Difficile de dire si d’autres jeunes ont vécu une trajectoire similaire à celle d’Alice. « Nous savons que cela se produit, mais nous ne tenons pas de statistique sur le sujet », relève Katharina Teuscher. La directrice d’AgriViva est toutefois persuadée que ce programme permet de créer des ponts entre ville et campagne, entre générations et entre cultures. « C’est souvent une occasion unique pour les deux parties d’échanger avec des personnes issues d’autres cercles. Et de maintenir ces liens au-delà du séjour », affirme-t-elle.

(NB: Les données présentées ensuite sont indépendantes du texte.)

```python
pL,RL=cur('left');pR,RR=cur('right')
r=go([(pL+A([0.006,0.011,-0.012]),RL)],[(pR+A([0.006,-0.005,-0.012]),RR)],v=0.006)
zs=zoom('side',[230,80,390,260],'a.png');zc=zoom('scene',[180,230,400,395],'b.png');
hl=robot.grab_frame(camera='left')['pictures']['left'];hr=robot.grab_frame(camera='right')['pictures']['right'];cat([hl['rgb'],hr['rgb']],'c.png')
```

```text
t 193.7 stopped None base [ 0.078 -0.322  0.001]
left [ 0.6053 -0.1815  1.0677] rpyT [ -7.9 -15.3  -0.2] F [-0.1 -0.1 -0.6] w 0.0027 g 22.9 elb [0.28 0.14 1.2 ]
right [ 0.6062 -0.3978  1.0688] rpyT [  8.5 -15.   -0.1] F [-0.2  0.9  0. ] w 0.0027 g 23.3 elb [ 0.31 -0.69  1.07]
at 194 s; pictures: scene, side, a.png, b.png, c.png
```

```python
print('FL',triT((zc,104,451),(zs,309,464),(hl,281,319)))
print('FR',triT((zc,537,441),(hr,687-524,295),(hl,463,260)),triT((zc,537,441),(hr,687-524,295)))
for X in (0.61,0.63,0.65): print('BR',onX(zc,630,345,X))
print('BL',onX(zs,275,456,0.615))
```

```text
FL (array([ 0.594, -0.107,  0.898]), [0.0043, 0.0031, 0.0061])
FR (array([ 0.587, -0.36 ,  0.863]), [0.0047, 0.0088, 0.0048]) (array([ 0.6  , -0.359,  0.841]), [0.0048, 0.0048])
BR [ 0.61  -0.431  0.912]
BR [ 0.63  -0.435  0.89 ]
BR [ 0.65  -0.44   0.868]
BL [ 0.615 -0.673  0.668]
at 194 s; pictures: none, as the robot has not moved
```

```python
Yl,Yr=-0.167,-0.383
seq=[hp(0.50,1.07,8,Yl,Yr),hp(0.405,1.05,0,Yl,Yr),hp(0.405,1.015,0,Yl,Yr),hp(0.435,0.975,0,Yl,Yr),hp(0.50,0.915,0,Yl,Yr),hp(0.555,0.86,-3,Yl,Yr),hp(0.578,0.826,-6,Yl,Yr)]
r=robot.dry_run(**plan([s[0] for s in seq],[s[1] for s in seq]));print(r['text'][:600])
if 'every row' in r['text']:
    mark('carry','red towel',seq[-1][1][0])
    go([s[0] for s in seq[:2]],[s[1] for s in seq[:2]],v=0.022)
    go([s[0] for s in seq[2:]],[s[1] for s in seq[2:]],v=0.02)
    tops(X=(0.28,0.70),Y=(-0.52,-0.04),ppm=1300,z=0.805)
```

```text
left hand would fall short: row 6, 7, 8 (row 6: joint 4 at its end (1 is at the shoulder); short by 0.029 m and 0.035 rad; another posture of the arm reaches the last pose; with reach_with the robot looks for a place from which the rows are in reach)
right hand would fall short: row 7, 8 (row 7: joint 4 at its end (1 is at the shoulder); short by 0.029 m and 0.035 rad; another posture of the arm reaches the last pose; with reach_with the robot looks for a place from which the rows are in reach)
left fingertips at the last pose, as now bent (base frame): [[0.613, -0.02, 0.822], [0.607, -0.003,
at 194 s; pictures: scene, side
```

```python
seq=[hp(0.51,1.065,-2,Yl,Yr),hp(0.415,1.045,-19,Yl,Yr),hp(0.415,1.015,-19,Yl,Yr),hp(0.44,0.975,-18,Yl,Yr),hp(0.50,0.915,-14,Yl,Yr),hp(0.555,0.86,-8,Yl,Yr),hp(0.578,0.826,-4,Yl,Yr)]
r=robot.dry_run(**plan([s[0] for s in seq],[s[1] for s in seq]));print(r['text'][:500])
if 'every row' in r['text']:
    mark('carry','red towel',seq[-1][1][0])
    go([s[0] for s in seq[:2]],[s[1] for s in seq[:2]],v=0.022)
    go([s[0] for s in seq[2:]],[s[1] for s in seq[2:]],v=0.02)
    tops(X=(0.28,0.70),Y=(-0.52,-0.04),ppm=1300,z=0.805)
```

Dans quelques jours, Liv rentrera chez elle. Pas de quoi inquiéter Joker, qui a repris son poste de surveillance avancé devant la ferme. Le chat sait bien que, quoiqu’il arrive, une nouvelle paire de mains viendra lui offrir croquettes et grattouilles.

Un nouveau site pour recruter
Fondée en 1946 dans le sillage du Plan Wahlen, lorsque la population était mobilisée pour aider les paysans à nourrir le pays, AgriViva fête cette année ses 80 ans. Pour améliorer sa visibilité, l’association a lancé un nouveau site internet et un nouveau portail de mise en relation. Les fermes peuvent désormais détailler les tâches qui attendent leurs futurs pensionnaires, de quoi permettre à ces derniers de choisir au mieux, précise Katharina Teuscher, directrice d’AgriViva. Les jeunes accueillis reçoivent un argent de poche symbolique, dont le montant varie selon leur âge: 12 francs par jour entre 14 et 15 ans, 16 francs entre 16 et 17 ans, puis 20 francs dès 18 ans. Le gîte et le couvert sont à la charge de la famille d’accueil.